Launching Sorcy.org

 

Today I’ve launched sorcy.org, which is a site holding various music and musical experiments I’ve been working on since the beginning of last year. So far I’ve put up a compilation of songs I made last year, and I’ll be putting up some more stuff from this year later on (as I bring them to completion :P).

I would say that most of the tracks up there aren’t that good, and I realise that, but I like every single one of those tracks. I won’t release something unless I like it in some way. Some of the tracks are full songs, and other tracks are more short ideas or experiments.

At about the beginning of last year I decided to more seriously start teaching myself how to compose and produce music. Before that, over the years I had always dabbled, but I had never actually put in a lot of time to try to create some music.

The hardest part has been trying to discipline myself to actually study some music theory, and last year I ended up mostly experimenting around on my own. At the start of this year I started taking some music lessons, but I’ve had to cut those off due to work and other commitments. I still have the main course book, so I’ll probably keep trying to work through that on my own.

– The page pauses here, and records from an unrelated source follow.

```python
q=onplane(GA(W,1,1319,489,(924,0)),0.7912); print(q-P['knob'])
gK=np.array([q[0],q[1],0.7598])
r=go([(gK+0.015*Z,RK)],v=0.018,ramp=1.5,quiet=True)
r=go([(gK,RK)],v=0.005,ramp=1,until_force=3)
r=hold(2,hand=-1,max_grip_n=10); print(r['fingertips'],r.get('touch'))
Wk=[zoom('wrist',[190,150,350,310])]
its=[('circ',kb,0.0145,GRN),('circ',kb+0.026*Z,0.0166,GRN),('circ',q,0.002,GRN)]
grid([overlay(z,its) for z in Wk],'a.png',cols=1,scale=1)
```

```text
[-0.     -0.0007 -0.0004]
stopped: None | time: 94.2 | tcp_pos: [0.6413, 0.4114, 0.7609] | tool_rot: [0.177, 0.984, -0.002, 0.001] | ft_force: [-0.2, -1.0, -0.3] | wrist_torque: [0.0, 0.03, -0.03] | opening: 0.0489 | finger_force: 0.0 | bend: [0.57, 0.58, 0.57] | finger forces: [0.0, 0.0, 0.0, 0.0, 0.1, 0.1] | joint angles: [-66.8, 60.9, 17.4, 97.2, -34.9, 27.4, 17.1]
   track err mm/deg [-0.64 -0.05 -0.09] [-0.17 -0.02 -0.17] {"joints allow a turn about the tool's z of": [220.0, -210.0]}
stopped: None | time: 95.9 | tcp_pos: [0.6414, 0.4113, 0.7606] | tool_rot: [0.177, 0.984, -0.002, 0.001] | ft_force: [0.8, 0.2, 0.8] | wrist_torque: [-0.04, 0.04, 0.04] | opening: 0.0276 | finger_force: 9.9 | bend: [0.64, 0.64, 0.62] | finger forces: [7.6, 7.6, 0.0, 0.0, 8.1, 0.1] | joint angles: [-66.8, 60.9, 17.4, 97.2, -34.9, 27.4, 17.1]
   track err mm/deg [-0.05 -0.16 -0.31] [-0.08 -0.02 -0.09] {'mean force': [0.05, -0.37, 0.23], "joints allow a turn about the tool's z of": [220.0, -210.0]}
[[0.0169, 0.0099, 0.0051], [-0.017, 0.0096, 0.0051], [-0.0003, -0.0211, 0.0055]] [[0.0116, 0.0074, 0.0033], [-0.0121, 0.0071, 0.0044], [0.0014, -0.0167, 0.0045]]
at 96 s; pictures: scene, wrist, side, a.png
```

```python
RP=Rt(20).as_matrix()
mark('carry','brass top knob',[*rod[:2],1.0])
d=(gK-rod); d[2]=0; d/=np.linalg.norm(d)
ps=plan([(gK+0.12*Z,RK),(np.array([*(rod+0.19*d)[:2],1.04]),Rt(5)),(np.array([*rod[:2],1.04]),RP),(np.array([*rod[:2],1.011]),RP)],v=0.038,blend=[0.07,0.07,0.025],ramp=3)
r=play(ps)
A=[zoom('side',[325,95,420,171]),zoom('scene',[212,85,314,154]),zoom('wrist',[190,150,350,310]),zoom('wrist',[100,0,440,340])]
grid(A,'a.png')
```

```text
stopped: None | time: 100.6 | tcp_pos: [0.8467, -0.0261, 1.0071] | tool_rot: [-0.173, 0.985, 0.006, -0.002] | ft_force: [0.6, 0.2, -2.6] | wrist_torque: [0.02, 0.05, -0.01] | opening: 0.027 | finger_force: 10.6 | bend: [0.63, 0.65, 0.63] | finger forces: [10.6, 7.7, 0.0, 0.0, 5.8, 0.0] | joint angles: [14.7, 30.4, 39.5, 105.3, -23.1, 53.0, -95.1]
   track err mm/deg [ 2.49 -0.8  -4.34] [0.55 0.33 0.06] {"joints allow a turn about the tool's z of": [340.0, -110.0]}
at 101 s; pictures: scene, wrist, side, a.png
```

That said, there are many artists who I like who have had no formal music training at all, so I’m not convinced that learning this stuff properly is the only way to go. I think a lot of it is still just practice, practice, practice, which is why I’ve been trying to spend more time actually producing stuff with a goal to release it at some point.

As for gear (or, instruments?), I started with a MIDI keyboard I’ve had for some time and a lite copy of Ableton Live which I got with my soundcard. Later on I also bought myself a BCR2000, not just because tweaking knobs is fun, but also because looking less at a screen and listening more to the sound is good. Recently, I bought myself a Launchpad, which should not only be useful for Ableton Live stuff, but also hooking into the interesting experimental tools the Monome community have come up with.

At this point I consider myself to be very familiar with Ableton Live, so I’m ready to upgrade to the full version. I’m currently tossing up as to whether to get the standard edition, or the suite edition. Both are expensive, but the suite is more so. They also have boxed editions which once again cost more, but also include more stuff.

I’d also really like to get Max4Live which is essentially the new Max/MSP, but integrated with Ableton Live. It’s a visual audio programming environment, that has shared lineage with the open source Pure Data software. I really want to get more into sound design, and writing my own effects. There are also a whole lot of monome and launchpad patches for M4L popping up.

I’ve been somewhat slack the past few months in terms of working on my own tracks, but I was busy with the music classes. I’m going to be getting back into it now, and hopefully you’ll see some more tracks go up on sorcy.org. I have two in progress, but they’re not really complete enough to release.